There is significant heterogeneity in the literature considering visual
improvement following EOND for traumatic optic neuropathy as reviewed by
Wang et al, 15. Visual improvement was found in 35%
to 82% of the time.16, 12, 17-29. Rates of
improvement in patients presenting with no LP range from 0% to
62%17,19,23,26,29 , whereas rates of improvement in
those with partial vision loss range from 50% to 100%,19,23,28,29. In a large systematic review of
traumatic ON, rates of improvement were decreased in those with No LP
preoperatively (41% vs. 84-93% in patients with partial vision loss)12. Although improvement in vision is seen in the
majority of cases, there is insufficient follow-up data to establish
whether the improvements seen in these patients are clinically
meaningful. There is no quantitative assessment of visual improvement
following decompression in the literature. Surgery can be considered
beneficial only if the patient regains useful vision. Hence we have
devised a method of quantifying the visual improvement as visual
improvement scale (VIS) as follows: Complete improvement, partial
improvement and no improvement. A patient is said to have complete
improvement if his vision improves upto 4/6 or above after surgery;
partial improvement if his vision improves upto 3/6 and no improvement
if there is no change in vision post surgery (Table I).

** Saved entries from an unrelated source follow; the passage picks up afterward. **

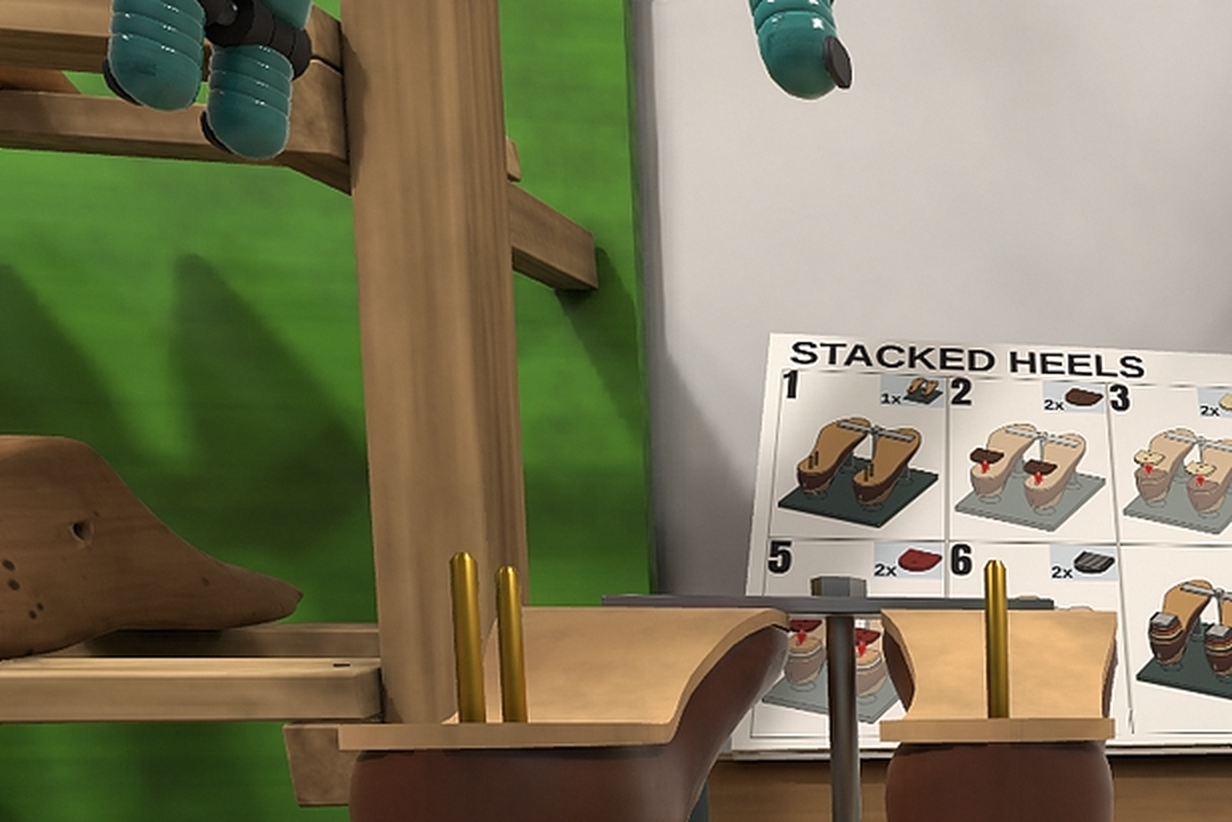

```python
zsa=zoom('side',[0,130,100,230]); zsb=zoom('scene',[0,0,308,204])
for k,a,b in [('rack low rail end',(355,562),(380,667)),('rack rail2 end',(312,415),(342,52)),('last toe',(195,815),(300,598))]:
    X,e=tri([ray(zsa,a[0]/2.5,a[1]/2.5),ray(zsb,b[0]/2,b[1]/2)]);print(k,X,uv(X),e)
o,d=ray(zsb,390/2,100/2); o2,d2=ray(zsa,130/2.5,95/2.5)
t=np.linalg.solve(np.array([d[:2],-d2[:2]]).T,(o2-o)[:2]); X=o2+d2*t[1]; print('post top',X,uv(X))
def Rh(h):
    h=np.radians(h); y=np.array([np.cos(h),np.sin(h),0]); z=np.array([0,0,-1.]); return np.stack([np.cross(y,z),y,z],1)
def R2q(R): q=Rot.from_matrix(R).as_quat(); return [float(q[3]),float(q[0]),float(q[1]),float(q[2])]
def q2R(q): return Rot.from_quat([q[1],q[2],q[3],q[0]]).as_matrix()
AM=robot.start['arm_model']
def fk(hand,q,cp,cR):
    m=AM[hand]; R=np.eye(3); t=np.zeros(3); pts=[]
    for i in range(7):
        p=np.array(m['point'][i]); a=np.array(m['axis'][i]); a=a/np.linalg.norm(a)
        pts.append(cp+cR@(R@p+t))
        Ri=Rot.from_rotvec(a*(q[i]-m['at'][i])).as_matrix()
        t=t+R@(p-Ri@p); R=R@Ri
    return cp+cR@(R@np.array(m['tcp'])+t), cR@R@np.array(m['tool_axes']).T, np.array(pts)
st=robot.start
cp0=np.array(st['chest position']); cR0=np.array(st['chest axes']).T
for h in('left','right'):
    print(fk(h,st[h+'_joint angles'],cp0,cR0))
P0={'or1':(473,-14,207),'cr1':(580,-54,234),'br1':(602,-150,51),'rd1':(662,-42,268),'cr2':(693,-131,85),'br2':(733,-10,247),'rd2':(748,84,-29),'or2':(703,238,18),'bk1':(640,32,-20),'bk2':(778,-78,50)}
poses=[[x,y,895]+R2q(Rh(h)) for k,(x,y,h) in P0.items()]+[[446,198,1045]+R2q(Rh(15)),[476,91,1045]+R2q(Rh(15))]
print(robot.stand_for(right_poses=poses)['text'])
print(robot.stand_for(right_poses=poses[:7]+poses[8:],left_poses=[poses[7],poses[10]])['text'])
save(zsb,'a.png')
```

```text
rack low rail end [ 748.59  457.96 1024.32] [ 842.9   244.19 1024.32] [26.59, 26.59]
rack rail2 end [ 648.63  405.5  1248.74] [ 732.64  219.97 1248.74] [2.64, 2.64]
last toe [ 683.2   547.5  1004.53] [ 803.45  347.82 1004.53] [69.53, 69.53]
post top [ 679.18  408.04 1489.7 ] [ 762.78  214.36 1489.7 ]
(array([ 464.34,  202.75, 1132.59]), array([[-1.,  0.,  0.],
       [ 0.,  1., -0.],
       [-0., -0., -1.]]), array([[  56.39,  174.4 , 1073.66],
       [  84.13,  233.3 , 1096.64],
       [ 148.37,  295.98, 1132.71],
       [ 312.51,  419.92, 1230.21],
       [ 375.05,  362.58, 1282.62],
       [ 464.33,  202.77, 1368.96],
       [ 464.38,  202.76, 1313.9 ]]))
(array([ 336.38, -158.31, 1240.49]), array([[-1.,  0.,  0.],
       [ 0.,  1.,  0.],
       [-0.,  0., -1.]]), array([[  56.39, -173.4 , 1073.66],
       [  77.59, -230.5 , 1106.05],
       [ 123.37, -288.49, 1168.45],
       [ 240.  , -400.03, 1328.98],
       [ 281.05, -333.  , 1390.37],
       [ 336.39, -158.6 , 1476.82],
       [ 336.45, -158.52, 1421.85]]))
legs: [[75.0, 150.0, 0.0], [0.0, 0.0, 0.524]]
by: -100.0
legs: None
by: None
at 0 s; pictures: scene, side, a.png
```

Finally, unlike facial nerve, optic nerve cannot be repaired. Optic
nerve which develops from central nerve system as out-pouching of the
diencephalon (optic stalks) is incapable of regeneration. Whereas facial
nerve is a mixed nerve which develops from second pharyngeal arch .
Facial nerve injuries are initially treated with decompression and if it
fails various other options are available ( direct facial- facial nerve
suture, facial nerve interpositional graft, hypoglossal- facial – jump-
nerve anastomosis, dynamic muscle transfer and sling
plasties)30. But optic nerve once atrophied cannot be
repaired. Hence it is always advisable to surgically intervene as early
as possible to salvage the vision in clinically indicated, properly
selected patients. And it is justified to state that “Time lost is
vision lost”.
CONCLUSION
Traumatic optic neuropathy (TON) denotes an acute injury to the optic
nerve (ON) secondary to direct or indirect trauma. Direct trauma occurs
usually due to penetrating injury
causing shearing or hematoma of the optic nerve. Indirect TON is usually
due to blunt head trauma and is caused by increased intracanalicular
pressure from the injury with vascular ischemia and interruption of
neurofeedback mechanisms leading to blindness28, 31.
To date no standard treatment protocol has been developed regarding
traumatic optic neuropathy. However, our study shows that the timing is
the most important prognostic factor in traumatic optic neuropathy. Best
results are obtained when decompression is done within 72 hours. Since
most of these patients have associated head injury, which needs
neurosurgical intervention; it is advisable to perform optic nerve
decompression in the same sitting to ensure better prognosis. Degree of
vascular compromise is another determining factor for visual
restoration. Unfortunately we do not still have a tool to assess the
degree of optic nerve ischemia.
Also proper selection of patient for decompression plays a vital role.
The overall condition/ prognosis of the patient as well as the extend of
head injury of the patient has to be considered before doing a
“heroic” attempt to restore the vision. Our study did not show any
added benefits with nerve sheath incision routinely. Also pre operative
visual status have important role in the post operative improvement.
Patient with light perception and above seems to benefit more from the
surgery than patients with no perception of light.